= Mount Airy, New York =

Unincorporated community in New York

Mount Airy, also referred to as Mt. Airy, is a neighborhood situated immediately south of Furnace Woods and north of Croton, and is partially situated in both unincorporated Cortlandt and the village of Croton-on-Hudson in Westchester County, New York, United States.

== Geography ==
The neighborhood is bounded to the west by Furnace Dock Road and the hamlet of Crugers, to the south by Grand St. and the Village of Croton, and to the east by the Croton River. To the north of the neighborhood is mostly undeveloped woods, beyond which lies the Furnace Wood, Cortlandt Manor and the hamlets of Cortlandt and Yorktown.

== Population ==
In the early 1700s, the population on Mt. Airy was predominantly Dutch and English.

Although no official statistics are available (Mt. Airy is not a census-designated place), the demographics of the area are extremely homogenous. It is overwhelmingly white, and mostly upper and upper-middle class. Towards the southern end of the road is low-income housing subsidized by the Village, known as Mt. Airy Woods, but fewer than 30 families reside there. The total population of Mt. Airy is difficult to gauge, but is likely somewhere around 1,500 people.

== Transportation and schools ==
Mt. Airy is situated entirely within the Croton-Harmon School District and the Croton-on-Hudson post office (10520). Unlike the more densely populated neighborhoods of the village proper, the homes on Mt. Airy Road and its tributaries are very spread out, and retain a rural feel that belies its location in the suburbs. The neighborhood is the very definition of a bedroom community, and is almost completely dead during weekdays, when parents are at work in New York City, White Plains, and several other local cities, and children are at school in the Upper Village. Residents along the neighborhood's western end use Route 9's Montrose exit in Crugers to commute to New York, White Plains, Yorktown, the Croton-Harmon train station, the Harmon neighborhood and the village of Croton-on-Hudson. Most other residents travel down South Mt. Airy Rd. to reach these same destinations, while residents along the northeastern edges, by Route 129, use that road to travel into the village and to the Taconic State Parkway in Yorktown, where many travel southwards into White Plains. A rush-hour commuter bus runs along Route 129 to the train station.

== History ==
In the early 20th century, Mt. Airy was known as Red Hill for its importance to the American Communist Party. Many high-ranking members, in addition to several communist actors, lived in the hamlet, and John Reed himself lived in Croton's Upper Village. The highly controversial Peekskill Riot took place less than five miles away, and after this event, the Communist Party's influence slowly withered away as the Cold War escalated. Mt Airy was home to the Hessian Hills School, which was founded by Elizabeth Moos in the 1920s and lasted until the early 1950s.

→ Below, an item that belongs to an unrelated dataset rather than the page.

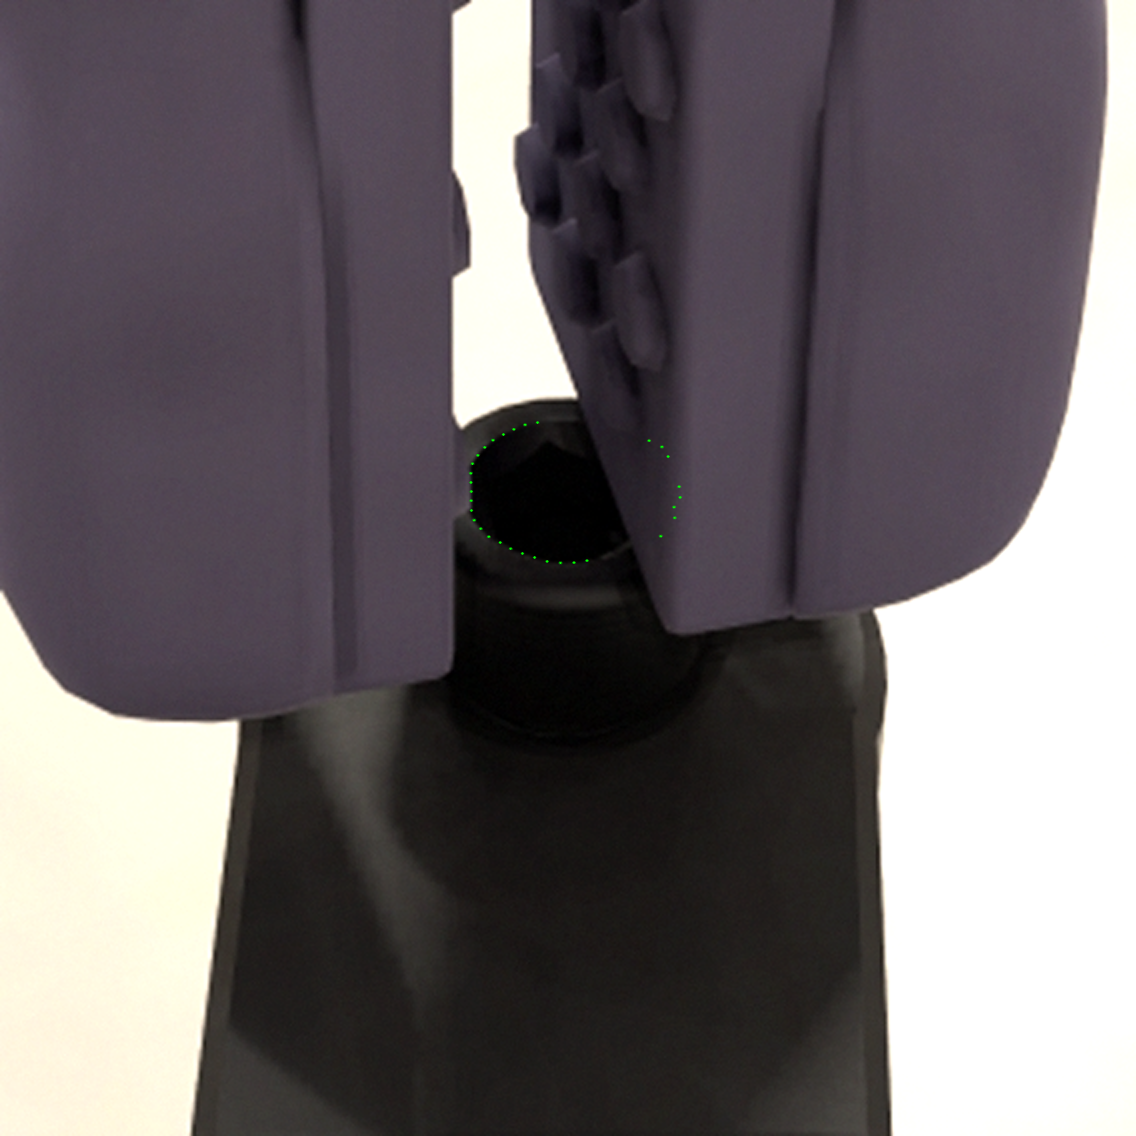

In 1932, Mount Airy and Harmon, which were then separate communities, were incorporated into the village of Croton-on-Hudson. Each area had a distinct identity that contributed to the cultural richness of the Croton-on-Hudson community. Mount Airy had remained a Quaker enclave into the 1800s but evolved in the early 1900s into a summer colony that attracted many Greenwich Village artists and writers. Writers such as New Thought writer Ralph Waldo Trine, who built a cabin there.